A 1987 California study calculated that the average cost per first-year survivor in infants in neonatal intensive care units with birth weights less than 750 g was $273,900; for those who weighed 750-999 g, average cost was $138,800. However, the overall percentage of costs for infants who died, usually within the first 3 days of life, was small. Hospital bills continue to rise as a result of advancing technology and may rise even higher if the child needs any type of rehabilitation or follow-up care. The infant's family undergoes severe emotional and financial stress with the birth of an extremely premature infant, and they often are confused, angry, and frustrated by resulting issues. In addition, society in general is affected by these infants, some of whom are significantly cognitively or physically impaired and require lifelong public assistance.
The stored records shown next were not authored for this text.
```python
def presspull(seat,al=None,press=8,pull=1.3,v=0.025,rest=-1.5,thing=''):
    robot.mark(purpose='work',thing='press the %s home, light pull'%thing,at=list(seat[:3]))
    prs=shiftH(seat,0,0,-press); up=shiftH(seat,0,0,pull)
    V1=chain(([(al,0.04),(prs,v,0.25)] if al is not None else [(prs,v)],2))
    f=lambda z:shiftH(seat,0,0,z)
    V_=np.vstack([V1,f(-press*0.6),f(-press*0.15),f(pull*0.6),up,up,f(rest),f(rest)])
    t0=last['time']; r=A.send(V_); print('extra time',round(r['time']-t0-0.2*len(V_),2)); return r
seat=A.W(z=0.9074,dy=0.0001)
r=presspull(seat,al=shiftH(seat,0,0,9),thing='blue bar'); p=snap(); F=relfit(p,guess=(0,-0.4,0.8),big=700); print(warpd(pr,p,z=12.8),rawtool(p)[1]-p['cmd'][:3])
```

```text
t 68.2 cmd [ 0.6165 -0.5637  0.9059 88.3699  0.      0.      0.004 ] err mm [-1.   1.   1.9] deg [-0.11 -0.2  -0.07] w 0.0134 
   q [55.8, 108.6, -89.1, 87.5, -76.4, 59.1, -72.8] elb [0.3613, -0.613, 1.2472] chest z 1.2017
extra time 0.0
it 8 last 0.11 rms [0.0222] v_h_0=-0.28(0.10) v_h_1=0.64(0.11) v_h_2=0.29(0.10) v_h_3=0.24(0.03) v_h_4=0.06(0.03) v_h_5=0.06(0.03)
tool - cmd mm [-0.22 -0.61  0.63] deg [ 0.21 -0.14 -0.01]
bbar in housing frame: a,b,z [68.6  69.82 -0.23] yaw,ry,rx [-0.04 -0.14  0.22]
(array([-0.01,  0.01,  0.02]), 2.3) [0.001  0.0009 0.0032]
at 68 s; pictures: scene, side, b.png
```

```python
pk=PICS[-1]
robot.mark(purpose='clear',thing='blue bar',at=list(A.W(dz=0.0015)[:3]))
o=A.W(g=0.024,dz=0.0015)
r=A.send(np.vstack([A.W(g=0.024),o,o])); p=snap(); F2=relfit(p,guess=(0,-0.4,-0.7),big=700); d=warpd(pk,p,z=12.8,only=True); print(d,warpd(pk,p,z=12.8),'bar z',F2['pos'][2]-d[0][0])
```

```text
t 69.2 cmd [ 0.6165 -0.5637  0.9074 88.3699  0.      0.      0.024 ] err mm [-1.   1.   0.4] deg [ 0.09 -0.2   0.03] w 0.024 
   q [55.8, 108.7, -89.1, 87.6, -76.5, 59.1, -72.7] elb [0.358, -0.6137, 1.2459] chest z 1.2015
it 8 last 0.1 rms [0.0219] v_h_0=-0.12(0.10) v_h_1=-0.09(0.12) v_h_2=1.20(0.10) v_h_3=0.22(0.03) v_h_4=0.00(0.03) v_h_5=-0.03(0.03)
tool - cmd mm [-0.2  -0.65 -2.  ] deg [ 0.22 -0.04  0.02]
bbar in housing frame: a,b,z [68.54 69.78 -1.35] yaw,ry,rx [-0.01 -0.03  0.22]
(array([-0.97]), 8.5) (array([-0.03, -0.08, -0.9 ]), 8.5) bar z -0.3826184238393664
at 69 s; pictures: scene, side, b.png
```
Since no single rule has been written regarding what to do in the impending birth of an extremely premature infant, both the obstetrician and the neonatologist must talk with the parents regarding what can be expected after delivery. The role of the medical team is (1) to fully inform the parents, based on the expected gestational age and any other pertinent prenatal data, of the most recent local and national statistics describing morbidity and mortality; (2) to describe procedures that may occur after the infant is delivered; and (3) to answer any questions the parents may have regarding the infant's care. Remember that opportunities to discuss management options will be available after the infant is born, allowing better evaluation of the infant and time for the family to fully comprehend the situation.